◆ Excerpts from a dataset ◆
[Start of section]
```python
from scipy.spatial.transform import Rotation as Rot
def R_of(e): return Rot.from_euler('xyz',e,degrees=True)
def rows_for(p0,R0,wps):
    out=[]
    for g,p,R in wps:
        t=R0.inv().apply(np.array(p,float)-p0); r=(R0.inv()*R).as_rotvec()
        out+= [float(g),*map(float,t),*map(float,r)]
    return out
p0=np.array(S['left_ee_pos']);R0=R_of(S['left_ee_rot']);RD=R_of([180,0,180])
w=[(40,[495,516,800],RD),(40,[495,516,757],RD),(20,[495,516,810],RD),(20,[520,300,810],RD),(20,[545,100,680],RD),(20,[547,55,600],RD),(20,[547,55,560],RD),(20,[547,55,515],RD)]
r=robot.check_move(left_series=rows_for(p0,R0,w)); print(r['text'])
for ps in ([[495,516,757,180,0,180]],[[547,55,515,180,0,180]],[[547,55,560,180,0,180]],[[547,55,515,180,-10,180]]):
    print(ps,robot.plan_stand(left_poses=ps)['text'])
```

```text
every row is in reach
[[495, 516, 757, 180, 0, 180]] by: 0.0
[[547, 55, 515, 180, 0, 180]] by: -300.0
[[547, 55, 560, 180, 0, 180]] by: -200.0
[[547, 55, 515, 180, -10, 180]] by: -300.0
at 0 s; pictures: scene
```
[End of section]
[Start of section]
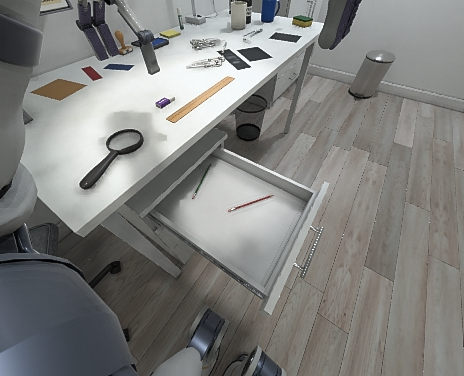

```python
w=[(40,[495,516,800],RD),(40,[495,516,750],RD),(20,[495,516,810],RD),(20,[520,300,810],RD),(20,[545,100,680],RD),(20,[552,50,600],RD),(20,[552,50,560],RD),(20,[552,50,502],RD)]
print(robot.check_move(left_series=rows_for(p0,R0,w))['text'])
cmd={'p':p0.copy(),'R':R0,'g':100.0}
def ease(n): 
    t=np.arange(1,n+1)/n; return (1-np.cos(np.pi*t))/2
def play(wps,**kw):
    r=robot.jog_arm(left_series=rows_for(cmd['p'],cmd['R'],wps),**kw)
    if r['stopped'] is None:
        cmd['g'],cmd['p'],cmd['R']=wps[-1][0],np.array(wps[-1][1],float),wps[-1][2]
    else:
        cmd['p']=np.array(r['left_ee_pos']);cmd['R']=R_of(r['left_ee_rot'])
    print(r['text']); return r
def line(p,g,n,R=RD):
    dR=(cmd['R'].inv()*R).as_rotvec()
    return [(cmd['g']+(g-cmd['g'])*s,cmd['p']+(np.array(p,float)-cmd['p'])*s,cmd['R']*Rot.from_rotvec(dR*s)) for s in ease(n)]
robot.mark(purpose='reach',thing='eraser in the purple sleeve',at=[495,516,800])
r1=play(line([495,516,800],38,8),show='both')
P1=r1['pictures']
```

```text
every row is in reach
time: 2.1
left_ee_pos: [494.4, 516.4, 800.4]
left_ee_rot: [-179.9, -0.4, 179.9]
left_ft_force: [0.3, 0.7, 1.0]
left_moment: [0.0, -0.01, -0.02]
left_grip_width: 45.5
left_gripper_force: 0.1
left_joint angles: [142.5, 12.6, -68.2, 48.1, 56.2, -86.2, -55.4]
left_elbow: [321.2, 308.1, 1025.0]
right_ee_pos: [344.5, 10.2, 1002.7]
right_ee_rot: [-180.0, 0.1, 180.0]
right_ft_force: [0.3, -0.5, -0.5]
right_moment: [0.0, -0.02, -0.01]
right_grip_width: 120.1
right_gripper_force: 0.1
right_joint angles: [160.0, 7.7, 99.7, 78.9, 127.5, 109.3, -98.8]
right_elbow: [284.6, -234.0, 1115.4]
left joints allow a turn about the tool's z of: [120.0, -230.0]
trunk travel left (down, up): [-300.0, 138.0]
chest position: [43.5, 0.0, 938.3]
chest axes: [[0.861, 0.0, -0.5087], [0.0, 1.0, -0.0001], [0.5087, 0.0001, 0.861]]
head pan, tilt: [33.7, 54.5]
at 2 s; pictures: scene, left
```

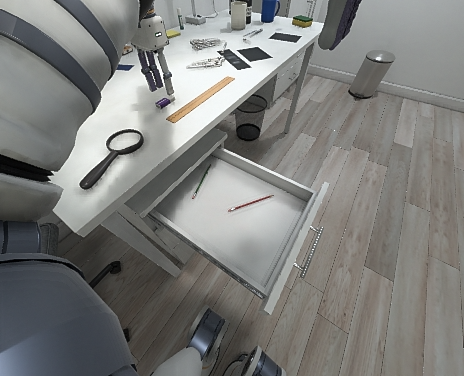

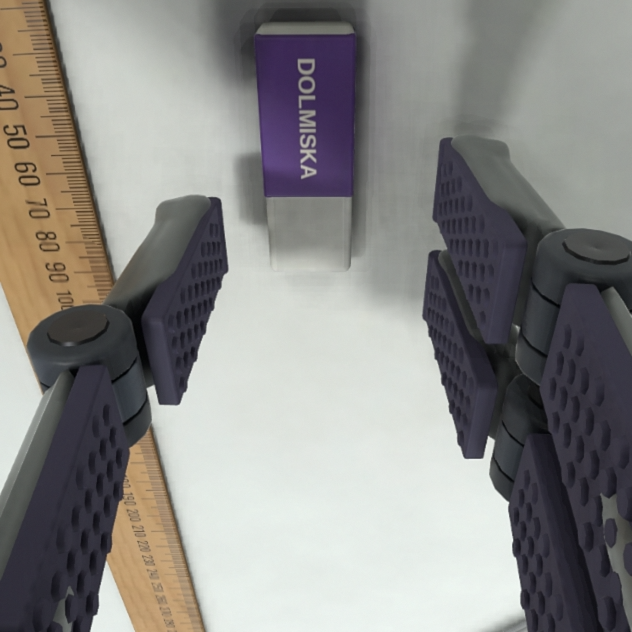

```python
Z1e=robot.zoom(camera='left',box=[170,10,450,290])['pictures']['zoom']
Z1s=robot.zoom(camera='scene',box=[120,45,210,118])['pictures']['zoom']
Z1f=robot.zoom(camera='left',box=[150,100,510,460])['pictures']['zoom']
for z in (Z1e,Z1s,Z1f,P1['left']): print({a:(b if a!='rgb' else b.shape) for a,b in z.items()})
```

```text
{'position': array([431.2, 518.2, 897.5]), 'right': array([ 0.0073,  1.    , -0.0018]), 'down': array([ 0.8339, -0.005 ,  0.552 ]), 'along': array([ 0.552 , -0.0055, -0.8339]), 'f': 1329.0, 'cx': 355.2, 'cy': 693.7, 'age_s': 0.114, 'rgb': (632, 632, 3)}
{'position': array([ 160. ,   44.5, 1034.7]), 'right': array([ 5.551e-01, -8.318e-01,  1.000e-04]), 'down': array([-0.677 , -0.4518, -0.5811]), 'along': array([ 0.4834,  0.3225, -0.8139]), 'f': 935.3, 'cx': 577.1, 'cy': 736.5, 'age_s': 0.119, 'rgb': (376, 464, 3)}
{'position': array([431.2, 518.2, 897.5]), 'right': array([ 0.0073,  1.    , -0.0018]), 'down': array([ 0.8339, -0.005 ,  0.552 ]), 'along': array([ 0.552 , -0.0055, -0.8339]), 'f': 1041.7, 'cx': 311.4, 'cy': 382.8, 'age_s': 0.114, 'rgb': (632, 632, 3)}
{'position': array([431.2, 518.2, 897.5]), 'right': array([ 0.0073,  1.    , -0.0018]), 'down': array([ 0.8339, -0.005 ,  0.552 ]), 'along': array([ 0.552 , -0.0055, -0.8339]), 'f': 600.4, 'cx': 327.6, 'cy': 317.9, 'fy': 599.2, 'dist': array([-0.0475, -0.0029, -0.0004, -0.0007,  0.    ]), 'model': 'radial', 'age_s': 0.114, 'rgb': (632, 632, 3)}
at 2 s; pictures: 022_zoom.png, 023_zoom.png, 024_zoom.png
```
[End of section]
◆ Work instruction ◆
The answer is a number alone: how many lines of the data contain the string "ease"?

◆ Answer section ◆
2